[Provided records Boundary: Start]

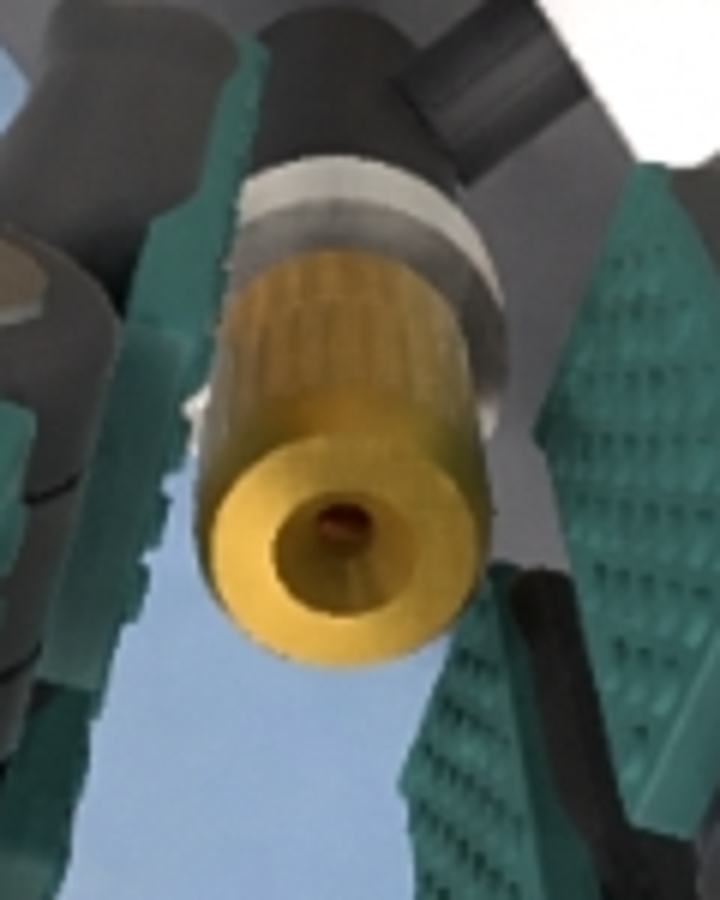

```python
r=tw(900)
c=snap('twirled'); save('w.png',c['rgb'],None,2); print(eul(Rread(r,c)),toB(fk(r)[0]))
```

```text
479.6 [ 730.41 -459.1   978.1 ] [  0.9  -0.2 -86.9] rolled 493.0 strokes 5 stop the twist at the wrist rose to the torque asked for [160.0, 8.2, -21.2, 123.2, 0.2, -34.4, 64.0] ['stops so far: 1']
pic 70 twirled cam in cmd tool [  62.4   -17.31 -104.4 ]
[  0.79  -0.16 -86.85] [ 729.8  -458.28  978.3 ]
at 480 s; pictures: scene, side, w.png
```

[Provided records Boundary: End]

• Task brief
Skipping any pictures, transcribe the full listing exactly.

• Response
```python
r=tw(900)
c=snap('twirled'); save('w.png',c['rgb'],None,2); print(eul(Rread(r,c)),toB(fk(r)[0]))
```

```text
479.6 [ 730.41 -459.1   978.1 ] [  0.9  -0.2 -86.9] rolled 493.0 strokes 5 stop the twist at the wrist rose to the torque asked for [160.0, 8.2, -21.2, 123.2, 0.2, -34.4, 64.0] ['stops so far: 1']
pic 70 twirled cam in cmd tool [  62.4   -17.31 -104.4 ]
[  0.79  -0.16 -86.85] [ 729.8  -458.28  978.3 ]
at 480 s; pictures: scene, side, w.png
```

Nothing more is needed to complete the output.